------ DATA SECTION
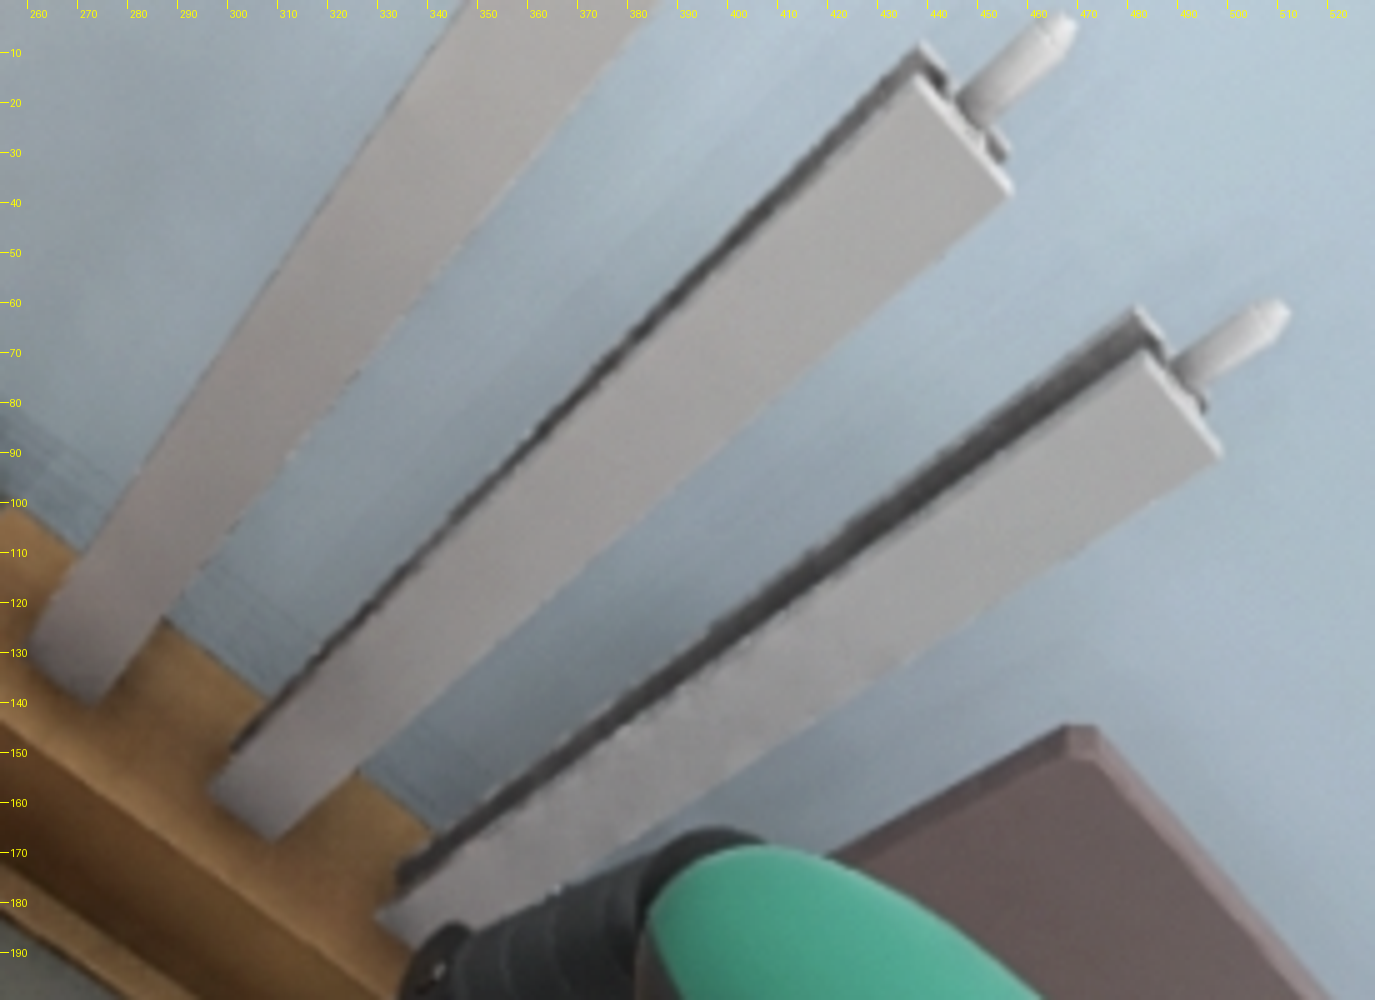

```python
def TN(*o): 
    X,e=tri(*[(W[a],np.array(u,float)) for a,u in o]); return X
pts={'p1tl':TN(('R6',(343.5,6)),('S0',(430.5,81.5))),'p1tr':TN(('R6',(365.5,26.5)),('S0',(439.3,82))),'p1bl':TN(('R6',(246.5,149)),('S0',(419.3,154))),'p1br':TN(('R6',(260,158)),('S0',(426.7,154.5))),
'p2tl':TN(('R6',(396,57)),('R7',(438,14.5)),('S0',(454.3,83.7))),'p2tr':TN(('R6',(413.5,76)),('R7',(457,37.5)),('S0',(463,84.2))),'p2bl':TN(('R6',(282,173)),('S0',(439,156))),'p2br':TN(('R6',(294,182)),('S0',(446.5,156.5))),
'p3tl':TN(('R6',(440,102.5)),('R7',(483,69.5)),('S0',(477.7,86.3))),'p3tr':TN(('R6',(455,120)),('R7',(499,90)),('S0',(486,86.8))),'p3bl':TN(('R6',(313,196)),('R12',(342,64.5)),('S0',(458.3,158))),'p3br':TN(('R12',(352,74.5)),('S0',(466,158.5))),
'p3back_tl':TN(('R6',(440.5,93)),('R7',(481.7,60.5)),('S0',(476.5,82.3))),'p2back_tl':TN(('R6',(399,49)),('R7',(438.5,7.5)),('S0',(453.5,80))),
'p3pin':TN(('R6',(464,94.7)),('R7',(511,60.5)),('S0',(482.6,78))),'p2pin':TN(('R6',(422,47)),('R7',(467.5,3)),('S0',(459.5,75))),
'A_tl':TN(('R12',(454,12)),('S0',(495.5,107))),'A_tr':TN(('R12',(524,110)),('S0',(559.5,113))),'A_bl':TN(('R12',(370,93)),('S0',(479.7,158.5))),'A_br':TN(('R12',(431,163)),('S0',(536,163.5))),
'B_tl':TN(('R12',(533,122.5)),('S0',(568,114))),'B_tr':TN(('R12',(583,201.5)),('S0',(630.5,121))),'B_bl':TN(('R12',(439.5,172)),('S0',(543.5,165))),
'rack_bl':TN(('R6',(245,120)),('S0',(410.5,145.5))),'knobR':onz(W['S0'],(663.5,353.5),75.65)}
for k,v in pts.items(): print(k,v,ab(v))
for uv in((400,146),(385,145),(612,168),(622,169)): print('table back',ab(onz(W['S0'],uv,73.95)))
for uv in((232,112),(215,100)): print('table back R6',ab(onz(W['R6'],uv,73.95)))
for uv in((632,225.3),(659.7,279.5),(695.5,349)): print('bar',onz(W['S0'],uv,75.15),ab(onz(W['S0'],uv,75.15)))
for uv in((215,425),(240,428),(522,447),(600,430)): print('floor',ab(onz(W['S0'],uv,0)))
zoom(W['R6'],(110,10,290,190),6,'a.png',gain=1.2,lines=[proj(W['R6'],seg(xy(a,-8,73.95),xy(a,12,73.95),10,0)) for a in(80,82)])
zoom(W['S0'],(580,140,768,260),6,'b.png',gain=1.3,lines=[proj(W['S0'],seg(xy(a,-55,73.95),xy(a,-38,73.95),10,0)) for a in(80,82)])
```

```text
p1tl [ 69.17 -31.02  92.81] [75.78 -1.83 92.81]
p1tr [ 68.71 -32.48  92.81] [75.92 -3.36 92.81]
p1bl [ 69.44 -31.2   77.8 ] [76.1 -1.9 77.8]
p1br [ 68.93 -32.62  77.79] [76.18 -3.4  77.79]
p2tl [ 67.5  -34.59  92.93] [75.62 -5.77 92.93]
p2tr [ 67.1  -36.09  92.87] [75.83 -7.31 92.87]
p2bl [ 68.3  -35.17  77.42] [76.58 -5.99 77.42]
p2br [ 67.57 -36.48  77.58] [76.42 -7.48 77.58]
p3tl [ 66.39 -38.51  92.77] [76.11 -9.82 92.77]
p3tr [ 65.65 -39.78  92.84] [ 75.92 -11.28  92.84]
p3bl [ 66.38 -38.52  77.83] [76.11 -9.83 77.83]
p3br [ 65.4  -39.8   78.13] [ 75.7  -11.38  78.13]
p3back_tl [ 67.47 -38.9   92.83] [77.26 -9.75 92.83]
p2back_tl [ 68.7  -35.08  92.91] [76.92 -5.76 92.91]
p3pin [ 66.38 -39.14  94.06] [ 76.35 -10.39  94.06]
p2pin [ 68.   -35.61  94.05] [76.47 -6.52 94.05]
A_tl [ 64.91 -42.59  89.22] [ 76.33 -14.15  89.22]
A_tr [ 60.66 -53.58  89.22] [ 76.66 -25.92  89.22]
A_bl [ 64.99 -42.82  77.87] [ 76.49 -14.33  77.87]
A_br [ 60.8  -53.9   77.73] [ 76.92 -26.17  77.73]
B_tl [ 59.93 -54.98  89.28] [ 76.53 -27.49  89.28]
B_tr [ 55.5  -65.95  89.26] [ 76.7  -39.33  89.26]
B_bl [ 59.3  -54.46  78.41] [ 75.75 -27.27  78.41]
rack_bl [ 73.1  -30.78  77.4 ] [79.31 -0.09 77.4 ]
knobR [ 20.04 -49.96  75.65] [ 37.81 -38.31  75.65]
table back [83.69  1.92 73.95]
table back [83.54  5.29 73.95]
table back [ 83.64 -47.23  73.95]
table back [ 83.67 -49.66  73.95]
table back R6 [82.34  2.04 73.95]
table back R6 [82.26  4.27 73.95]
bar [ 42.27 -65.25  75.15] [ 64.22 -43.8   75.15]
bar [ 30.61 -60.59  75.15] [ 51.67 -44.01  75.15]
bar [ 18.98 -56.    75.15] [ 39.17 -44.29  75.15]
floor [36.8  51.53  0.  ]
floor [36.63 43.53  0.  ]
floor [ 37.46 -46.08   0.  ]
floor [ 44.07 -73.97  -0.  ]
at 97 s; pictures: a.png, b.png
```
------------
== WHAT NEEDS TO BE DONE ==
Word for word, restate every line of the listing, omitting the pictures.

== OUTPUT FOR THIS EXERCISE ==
```python
def TN(*o): 
    X,e=tri(*[(W[a],np.array(u,float)) for a,u in o]); return X
pts={'p1tl':TN(('R6',(343.5,6)),('S0',(430.5,81.5))),'p1tr':TN(('R6',(365.5,26.5)),('S0',(439.3,82))),'p1bl':TN(('R6',(246.5,149)),('S0',(419.3,154))),'p1br':TN(('R6',(260,158)),('S0',(426.7,154.5))),
'p2tl':TN(('R6',(396,57)),('R7',(438,14.5)),('S0',(454.3,83.7))),'p2tr':TN(('R6',(413.5,76)),('R7',(457,37.5)),('S0',(463,84.2))),'p2bl':TN(('R6',(282,173)),('S0',(439,156))),'p2br':TN(('R6',(294,182)),('S0',(446.5,156.5))),
'p3tl':TN(('R6',(440,102.5)),('R7',(483,69.5)),('S0',(477.7,86.3))),'p3tr':TN(('R6',(455,120)),('R7',(499,90)),('S0',(486,86.8))),'p3bl':TN(('R6',(313,196)),('R12',(342,64.5)),('S0',(458.3,158))),'p3br':TN(('R12',(352,74.5)),('S0',(466,158.5))),
'p3back_tl':TN(('R6',(440.5,93)),('R7',(481.7,60.5)),('S0',(476.5,82.3))),'p2back_tl':TN(('R6',(399,49)),('R7',(438.5,7.5)),('S0',(453.5,80))),
'p3pin':TN(('R6',(464,94.7)),('R7',(511,60.5)),('S0',(482.6,78))),'p2pin':TN(('R6',(422,47)),('R7',(467.5,3)),('S0',(459.5,75))),
'A_tl':TN(('R12',(454,12)),('S0',(495.5,107))),'A_tr':TN(('R12',(524,110)),('S0',(559.5,113))),'A_bl':TN(('R12',(370,93)),('S0',(479.7,158.5))),'A_br':TN(('R12',(431,163)),('S0',(536,163.5))),
'B_tl':TN(('R12',(533,122.5)),('S0',(568,114))),'B_tr':TN(('R12',(583,201.5)),('S0',(630.5,121))),'B_bl':TN(('R12',(439.5,172)),('S0',(543.5,165))),
'rack_bl':TN(('R6',(245,120)),('S0',(410.5,145.5))),'knobR':onz(W['S0'],(663.5,353.5),75.65)}
for k,v in pts.items(): print(k,v,ab(v))
for uv in((400,146),(385,145),(612,168),(622,169)): print('table back',ab(onz(W['S0'],uv,73.95)))
for uv in((232,112),(215,100)): print('table back R6',ab(onz(W['R6'],uv,73.95)))
for uv in((632,225.3),(659.7,279.5),(695.5,349)): print('bar',onz(W['S0'],uv,75.15),ab(onz(W['S0'],uv,75.15)))
for uv in((215,425),(240,428),(522,447),(600,430)): print('floor',ab(onz(W['S0'],uv,0)))
zoom(W['R6'],(110,10,290,190),6,'a.png',gain=1.2,lines=[proj(W['R6'],seg(xy(a,-8,73.95),xy(a,12,73.95),10,0)) for a in(80,82)])
zoom(W['S0'],(580,140,768,260),6,'b.png',gain=1.3,lines=[proj(W['S0'],seg(xy(a,-55,73.95),xy(a,-38,73.95),10,0)) for a in(80,82)])
```

```text
p1tl [ 69.17 -31.02  92.81] [75.78 -1.83 92.81]
p1tr [ 68.71 -32.48  92.81] [75.92 -3.36 92.81]
p1bl [ 69.44 -31.2   77.8 ] [76.1 -1.9 77.8]
p1br [ 68.93 -32.62  77.79] [76.18 -3.4  77.79]
p2tl [ 67.5  -34.59  92.93] [75.62 -5.77 92.93]
p2tr [ 67.1  -36.09  92.87] [75.83 -7.31 92.87]
p2bl [ 68.3  -35.17  77.42] [76.58 -5.99 77.42]
p2br [ 67.57 -36.48  77.58] [76.42 -7.48 77.58]
p3tl [ 66.39 -38.51  92.77] [76.11 -9.82 92.77]
p3tr [ 65.65 -39.78  92.84] [ 75.92 -11.28  92.84]
p3bl [ 66.38 -38.52  77.83] [76.11 -9.83 77.83]
p3br [ 65.4  -39.8   78.13] [ 75.7  -11.38  78.13]
p3back_tl [ 67.47 -38.9   92.83] [77.26 -9.75 92.83]
p2back_tl [ 68.7  -35.08  92.91] [76.92 -5.76 92.91]
p3pin [ 66.38 -39.14  94.06] [ 76.35 -10.39  94.06]
p2pin [ 68.   -35.61  94.05] [76.47 -6.52 94.05]
A_tl [ 64.91 -42.59  89.22] [ 76.33 -14.15  89.22]
A_tr [ 60.66 -53.58  89.22] [ 76.66 -25.92  89.22]
A_bl [ 64.99 -42.82  77.87] [ 76.49 -14.33  77.87]
A_br [ 60.8  -53.9   77.73] [ 76.92 -26.17  77.73]
B_tl [ 59.93 -54.98  89.28] [ 76.53 -27.49  89.28]
B_tr [ 55.5  -65.95  89.26] [ 76.7  -39.33  89.26]
B_bl [ 59.3  -54.46  78.41] [ 75.75 -27.27  78.41]
rack_bl [ 73.1  -30.78  77.4 ] [79.31 -0.09 77.4 ]
knobR [ 20.04 -49.96  75.65] [ 37.81 -38.31  75.65]
table back [83.69  1.92 73.95]
table back [83.54  5.29 73.95]
table back [ 83.64 -47.23  73.95]
table back [ 83.67 -49.66  73.95]
table back R6 [82.34  2.04 73.95]
table back R6 [82.26  4.27 73.95]
bar [ 42.27 -65.25  75.15] [ 64.22 -43.8   75.15]
bar [ 30.61 -60.59  75.15] [ 51.67 -44.01  75.15]
bar [ 18.98 -56.    75.15] [ 39.17 -44.29  75.15]
floor [36.8  51.53  0.  ]
floor [36.63 43.53  0.  ]
floor [ 37.46 -46.08   0.  ]
floor [ 44.07 -73.97  -0.  ]
at 97 s; pictures: a.png, b.png
```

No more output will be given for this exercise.